119 The State’s contentions concerned the absence of evidence about the occupation by the Ngadju people of the south west corner are rejected. In that regard the Court refers to, and relies upon, the evidence of Aaron Rule, James Schultz, Rule Wicker, Valma Schultz and Danny Graham. That evidence is summarised accurately at [265] to [269] of the Applicant’s reply submissions.
Aaron Rule gave evidence he was taught about Ngadju boundaries by older generations. When driving through country his family would pull over to the side of the road and tell him where Ngadju country ended. Also, when he was living in Perth and travelling to Norseman, he would go with his Uncle Kevin and they would travel on the Norseman-Hyden Road. His uncle would point out when they were entering Marlpa country from that road. He was told that an indicator was vegetation including the pugarn tree. Those trees exist all around Marlpa country but are thicker near Norseman. Mr Rule stated that a change happens around the Lake Johnston area from the westerly direction.

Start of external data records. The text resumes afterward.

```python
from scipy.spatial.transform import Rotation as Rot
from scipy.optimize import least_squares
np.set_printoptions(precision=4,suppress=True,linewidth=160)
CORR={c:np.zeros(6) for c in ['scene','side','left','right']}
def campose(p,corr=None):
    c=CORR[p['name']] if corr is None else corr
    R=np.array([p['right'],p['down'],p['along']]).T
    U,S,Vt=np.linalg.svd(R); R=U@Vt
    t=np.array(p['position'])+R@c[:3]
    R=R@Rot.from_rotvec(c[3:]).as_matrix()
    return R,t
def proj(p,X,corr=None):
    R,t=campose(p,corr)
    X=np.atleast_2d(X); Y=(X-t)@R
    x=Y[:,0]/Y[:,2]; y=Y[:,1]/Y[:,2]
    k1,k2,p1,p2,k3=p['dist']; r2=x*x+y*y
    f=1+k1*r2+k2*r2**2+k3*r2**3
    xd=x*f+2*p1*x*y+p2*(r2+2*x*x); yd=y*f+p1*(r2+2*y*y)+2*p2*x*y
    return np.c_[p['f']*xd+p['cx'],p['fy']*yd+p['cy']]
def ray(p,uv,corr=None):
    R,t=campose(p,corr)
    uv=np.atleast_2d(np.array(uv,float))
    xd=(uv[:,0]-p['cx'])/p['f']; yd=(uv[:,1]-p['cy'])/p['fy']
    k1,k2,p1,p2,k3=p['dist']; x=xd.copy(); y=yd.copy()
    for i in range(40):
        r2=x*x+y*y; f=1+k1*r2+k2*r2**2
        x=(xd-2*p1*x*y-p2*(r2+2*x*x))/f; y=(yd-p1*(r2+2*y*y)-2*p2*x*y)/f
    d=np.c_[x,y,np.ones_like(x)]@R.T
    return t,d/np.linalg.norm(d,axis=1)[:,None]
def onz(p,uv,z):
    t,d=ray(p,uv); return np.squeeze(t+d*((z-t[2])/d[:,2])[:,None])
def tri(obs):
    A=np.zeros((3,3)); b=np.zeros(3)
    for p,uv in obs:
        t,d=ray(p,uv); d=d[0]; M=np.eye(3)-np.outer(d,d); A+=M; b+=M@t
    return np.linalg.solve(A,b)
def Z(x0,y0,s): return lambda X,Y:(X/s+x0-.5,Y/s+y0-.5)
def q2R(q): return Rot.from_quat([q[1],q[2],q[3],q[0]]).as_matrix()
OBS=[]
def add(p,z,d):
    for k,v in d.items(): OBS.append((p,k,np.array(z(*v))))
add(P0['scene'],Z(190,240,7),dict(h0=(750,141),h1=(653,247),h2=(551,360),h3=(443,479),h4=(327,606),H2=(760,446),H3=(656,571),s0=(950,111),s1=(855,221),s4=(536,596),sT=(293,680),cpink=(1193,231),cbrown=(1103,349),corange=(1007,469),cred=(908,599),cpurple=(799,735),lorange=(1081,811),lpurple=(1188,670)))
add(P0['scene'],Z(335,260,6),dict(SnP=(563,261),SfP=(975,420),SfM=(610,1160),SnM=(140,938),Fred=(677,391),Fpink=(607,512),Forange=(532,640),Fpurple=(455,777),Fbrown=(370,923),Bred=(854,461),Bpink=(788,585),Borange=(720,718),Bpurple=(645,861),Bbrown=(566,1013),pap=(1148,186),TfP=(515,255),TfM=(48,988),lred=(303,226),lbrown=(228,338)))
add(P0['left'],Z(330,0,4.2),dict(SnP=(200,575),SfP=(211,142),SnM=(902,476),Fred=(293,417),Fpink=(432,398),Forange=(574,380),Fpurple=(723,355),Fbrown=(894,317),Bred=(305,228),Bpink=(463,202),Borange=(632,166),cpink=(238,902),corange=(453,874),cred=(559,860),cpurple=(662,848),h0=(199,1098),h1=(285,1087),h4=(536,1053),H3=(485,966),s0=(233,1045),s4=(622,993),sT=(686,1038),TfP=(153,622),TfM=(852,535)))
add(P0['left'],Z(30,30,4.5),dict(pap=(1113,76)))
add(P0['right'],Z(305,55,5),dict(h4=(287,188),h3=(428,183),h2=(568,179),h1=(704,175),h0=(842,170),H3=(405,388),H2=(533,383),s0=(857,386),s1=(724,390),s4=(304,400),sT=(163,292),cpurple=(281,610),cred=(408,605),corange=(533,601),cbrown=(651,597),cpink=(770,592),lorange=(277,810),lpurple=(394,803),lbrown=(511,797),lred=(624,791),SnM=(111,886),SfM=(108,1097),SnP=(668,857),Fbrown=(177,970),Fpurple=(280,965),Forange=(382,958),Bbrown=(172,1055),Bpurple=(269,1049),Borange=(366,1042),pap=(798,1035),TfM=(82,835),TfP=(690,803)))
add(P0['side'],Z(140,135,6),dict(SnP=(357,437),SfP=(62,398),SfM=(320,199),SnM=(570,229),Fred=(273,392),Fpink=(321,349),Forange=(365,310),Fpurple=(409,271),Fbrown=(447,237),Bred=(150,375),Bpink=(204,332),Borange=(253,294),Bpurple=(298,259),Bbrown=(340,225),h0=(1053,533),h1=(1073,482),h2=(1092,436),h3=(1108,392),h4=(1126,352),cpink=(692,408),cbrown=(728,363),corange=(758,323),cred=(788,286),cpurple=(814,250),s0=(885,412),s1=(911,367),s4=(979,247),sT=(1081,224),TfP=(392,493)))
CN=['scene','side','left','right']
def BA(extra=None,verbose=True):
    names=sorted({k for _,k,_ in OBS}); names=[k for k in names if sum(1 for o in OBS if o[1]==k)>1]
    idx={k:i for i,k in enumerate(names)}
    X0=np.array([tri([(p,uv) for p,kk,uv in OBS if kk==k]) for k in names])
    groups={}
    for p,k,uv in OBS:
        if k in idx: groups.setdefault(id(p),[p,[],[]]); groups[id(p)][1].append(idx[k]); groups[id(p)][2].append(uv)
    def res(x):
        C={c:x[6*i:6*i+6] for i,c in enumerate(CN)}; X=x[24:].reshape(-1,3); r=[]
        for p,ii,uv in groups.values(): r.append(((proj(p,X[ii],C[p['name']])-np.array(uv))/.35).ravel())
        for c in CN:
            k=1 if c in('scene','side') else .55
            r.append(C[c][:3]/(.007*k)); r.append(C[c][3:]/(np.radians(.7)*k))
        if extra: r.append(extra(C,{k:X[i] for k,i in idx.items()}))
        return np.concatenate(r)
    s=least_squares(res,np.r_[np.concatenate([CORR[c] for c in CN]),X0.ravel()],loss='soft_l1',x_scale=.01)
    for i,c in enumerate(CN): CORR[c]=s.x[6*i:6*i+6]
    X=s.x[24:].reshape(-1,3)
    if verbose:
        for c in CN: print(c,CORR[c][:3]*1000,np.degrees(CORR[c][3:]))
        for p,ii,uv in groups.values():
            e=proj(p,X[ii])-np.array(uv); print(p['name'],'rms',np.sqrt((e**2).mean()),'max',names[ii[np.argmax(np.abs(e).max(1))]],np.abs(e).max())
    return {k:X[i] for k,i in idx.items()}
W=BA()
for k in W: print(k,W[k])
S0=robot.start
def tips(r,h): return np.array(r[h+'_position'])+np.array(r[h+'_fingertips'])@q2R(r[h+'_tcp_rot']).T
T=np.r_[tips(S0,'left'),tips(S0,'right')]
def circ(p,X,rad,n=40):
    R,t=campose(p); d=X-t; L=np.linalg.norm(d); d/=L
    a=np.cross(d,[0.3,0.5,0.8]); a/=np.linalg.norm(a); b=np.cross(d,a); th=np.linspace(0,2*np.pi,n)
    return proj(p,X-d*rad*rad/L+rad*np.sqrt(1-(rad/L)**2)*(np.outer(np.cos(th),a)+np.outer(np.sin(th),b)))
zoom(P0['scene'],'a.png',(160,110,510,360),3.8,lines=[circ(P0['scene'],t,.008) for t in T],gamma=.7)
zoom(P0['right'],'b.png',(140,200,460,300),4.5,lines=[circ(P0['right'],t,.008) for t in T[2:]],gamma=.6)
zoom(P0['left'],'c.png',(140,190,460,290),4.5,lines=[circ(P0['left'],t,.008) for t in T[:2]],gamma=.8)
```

James Schultz gave evidence that he takes his children all over Ngadju country including the Lake Johnston area and he was doing so at the time the claim was made. Mr Schultz gave evidence that there is a story for around Peak Charles and the nearby plains that he heard from Aunty Maureen Young. In the story, crows and eagles had once been close, like brothers and they both were pure white. One day, one of the eagles went down to their fire and got firesticks. Then two of them circled in opposite directions with their firesticks over the plain. They lit the plain on fire. A big wind blew and the bush picked up the flames, so that the whole bush burnt out of control. The crows were still alive in the hot ashes, but their feathers got burnt black and were black as black can be. The eagles were burnt a little too and that is what gave them their colour. The crows worked out that it was the eagles who had caused the fire and they chased after them.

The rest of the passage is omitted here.